Lyle Haugen:                   If you don’t check the map and correlate, “Oh, am I there now? Okay, now we’ve got to go here,” you know?

Dr. Weitz:                        Right.

Lyle Haugen:                   You got to plan this stuff out a little bit. Getting on with our, we talked a little bit about the diet, this is number two, if you want to move on to that. The third thing now is-

Dr. Weitz:                        I do want to get more into the diet.

Lyle Haugen:                   The diet? Okay.

Dr. Weitz:                        Yeah.

Lyle Haugen:                   Good.

Dr. Weitz:                        Let’s go ahead and continue. The third thing is what, exercise?

Lyle Haugen:                   Exercise, and it doesn’t have to be crazy. It’s just got to be consistent. 

Dr. Weitz:                        Right, the same amount, and intensity, and do it every single day?

Lyle Haugen:                   Yeah, every single day. You can change up the intensity a little bit. I mean, there’s a little bit of a burst. All I’m talking about is walking and then hit a hill.  30 minutes seems to be a good number, because you’re not going too far with a diabetic. If you look at it this way, and I look at it from my petrochemical background and engineering background, your blood sugar level, between low and high, is a tank.  That’s your tank amount. That’s your reserves. Then, beyond that is your level and your muscles, and all that kind of stuff, but when you’re on insulin, and especially if you’re on short-acting insulin too much, that tank disappears like that if you’re not managing it right. That’s why I love doing a long-acting basal. I just take one shot a day, Dr Weitz. Just one.

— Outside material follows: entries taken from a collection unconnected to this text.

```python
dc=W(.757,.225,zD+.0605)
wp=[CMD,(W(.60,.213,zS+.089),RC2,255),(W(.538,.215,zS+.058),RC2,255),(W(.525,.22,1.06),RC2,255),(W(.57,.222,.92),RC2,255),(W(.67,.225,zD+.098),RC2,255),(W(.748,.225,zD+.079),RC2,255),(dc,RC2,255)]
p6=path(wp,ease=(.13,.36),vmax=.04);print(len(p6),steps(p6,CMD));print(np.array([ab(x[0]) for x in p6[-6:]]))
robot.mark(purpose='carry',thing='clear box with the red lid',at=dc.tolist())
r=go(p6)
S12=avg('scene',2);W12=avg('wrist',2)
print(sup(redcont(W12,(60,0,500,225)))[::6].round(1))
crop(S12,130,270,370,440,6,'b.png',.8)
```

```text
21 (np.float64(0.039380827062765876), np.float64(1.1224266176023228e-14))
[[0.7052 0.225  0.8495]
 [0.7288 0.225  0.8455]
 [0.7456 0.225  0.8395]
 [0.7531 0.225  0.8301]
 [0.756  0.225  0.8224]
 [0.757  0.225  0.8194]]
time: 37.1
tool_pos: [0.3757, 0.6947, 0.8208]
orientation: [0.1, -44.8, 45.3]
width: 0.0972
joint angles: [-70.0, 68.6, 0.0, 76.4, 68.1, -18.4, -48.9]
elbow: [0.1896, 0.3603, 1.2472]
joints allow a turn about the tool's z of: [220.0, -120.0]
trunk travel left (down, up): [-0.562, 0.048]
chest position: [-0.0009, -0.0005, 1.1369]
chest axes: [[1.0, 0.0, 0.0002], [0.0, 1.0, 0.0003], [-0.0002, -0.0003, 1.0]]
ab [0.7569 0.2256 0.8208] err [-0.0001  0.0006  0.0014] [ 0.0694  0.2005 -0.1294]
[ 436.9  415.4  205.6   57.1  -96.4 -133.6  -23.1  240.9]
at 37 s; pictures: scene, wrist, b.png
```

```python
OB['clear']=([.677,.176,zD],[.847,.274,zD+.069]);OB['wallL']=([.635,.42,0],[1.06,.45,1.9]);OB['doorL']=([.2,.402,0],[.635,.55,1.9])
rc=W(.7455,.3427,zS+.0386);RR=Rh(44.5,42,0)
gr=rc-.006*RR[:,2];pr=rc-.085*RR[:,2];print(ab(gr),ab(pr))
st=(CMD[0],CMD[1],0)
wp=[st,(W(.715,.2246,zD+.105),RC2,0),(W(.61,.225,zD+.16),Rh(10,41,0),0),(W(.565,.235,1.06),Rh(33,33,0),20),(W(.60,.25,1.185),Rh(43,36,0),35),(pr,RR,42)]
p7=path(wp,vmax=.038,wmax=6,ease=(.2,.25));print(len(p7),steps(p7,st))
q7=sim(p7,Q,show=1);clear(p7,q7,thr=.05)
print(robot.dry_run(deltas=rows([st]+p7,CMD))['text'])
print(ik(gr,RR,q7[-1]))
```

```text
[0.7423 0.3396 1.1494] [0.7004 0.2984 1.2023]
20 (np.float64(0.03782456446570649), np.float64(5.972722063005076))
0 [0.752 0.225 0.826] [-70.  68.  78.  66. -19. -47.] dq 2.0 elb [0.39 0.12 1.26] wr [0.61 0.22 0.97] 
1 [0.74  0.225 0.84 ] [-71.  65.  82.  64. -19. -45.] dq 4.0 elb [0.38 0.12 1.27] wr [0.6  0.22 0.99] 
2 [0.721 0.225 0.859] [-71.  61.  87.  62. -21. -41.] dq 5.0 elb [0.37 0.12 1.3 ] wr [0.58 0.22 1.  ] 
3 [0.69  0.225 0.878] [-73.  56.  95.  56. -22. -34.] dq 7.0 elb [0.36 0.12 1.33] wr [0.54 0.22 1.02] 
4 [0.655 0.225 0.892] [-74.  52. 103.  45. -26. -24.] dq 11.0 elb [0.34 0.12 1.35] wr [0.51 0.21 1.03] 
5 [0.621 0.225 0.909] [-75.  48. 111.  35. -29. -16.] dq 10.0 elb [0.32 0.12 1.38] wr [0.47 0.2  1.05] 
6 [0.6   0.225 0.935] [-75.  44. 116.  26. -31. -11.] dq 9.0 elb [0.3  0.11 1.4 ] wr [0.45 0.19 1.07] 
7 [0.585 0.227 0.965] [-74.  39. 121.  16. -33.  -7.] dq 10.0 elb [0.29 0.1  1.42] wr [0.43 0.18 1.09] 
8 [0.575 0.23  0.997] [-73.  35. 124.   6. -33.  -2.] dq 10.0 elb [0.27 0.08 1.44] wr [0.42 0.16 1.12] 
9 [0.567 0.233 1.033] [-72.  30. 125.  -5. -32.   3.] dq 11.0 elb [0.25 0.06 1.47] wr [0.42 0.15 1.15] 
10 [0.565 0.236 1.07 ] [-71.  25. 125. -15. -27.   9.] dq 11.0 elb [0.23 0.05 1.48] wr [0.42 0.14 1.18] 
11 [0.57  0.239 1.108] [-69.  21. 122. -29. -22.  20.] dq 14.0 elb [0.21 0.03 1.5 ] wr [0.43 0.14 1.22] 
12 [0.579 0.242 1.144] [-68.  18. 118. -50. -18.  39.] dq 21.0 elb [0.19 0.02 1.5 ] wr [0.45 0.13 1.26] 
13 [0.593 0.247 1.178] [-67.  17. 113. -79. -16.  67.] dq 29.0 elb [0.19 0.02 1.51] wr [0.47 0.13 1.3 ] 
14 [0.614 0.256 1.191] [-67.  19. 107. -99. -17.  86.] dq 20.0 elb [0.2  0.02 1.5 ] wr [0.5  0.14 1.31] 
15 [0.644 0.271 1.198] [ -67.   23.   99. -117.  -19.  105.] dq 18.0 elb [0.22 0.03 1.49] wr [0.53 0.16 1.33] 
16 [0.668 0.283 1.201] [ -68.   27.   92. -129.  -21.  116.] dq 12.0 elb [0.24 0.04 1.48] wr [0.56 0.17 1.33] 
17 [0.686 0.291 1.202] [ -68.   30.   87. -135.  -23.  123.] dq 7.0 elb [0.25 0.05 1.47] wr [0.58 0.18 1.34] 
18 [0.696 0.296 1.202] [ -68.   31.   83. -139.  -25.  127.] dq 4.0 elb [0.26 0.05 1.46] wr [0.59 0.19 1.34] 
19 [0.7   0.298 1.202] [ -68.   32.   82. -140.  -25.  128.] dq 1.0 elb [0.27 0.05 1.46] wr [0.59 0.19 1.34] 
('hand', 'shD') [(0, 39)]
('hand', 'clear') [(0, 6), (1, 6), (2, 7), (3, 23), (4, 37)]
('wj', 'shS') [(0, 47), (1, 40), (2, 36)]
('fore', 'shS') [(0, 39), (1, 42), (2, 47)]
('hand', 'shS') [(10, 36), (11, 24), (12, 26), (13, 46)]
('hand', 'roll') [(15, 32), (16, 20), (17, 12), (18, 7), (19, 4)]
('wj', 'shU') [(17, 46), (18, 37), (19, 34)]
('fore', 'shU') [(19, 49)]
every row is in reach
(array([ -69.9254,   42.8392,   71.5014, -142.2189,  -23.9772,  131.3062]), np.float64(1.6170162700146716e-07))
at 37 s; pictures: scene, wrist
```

Dr. Weitz:                         That’s great.

Lyle Haugen:                    Some of my clients, they like two. I have them on a split Lantus, that allows them to change it up a little bit, but they love the same thing too.  Getting into the food now, I’ve developed a couple of recipes that…

Dr. Weitz:                         Hang on a second. On the exercise, let me just poke you a little more on that. What if they wanted to do an hour of exercise, would that be more beneficial?

Lyle Haugen:                    Absolutely. We could get into…

Dr. Weitz:                         If they do some…

Lyle Haugen:                    Anything that’s muscle resistant.

Dr. Weitz:                        Right. Isn’t it an advantage to working the different muscles in the body since they all utilize glucose?

Lyle Haugen:                   Well, they do. What you’re also going to do is you’re going to up-regulate your GLUT4 receptors. The challenge with that is, if you do it inconsistently, then you suffer from rollercoastering because, all of a sudden you up-regulate your GLUT4s, and you’re taking too much insulin.  If you do it consistently, you can finally back off on your insulin to a point where it’s going to start to match, but then once you quit doing that, then you have to up-regulate your insulin because as you lose your receptors, you don’t uptake the glucose as easy. Great question.

Dr. Weitz:                        You think it is an advantage to do a longer exercise session and, potentially, adding resistance training with, say, the walking, as long as you do approximately the same amount every single day?

Lyle Haugen:                   For example, myself, I really target on everyday walking 30 minutes and then, addition to that, I play pickle ball. I do that about three times a week, and I typically play an hour and a half to two hours doing that. I’ve rarely have come out of that with having to deal with the blood sugar. That’s the beauty of it. Before, this is something that maybe a lot of type 1s won’t… They’re scared to exercise and I know.

Dr. Weitz:                        Because they’re worried that their blood sugar will get too low.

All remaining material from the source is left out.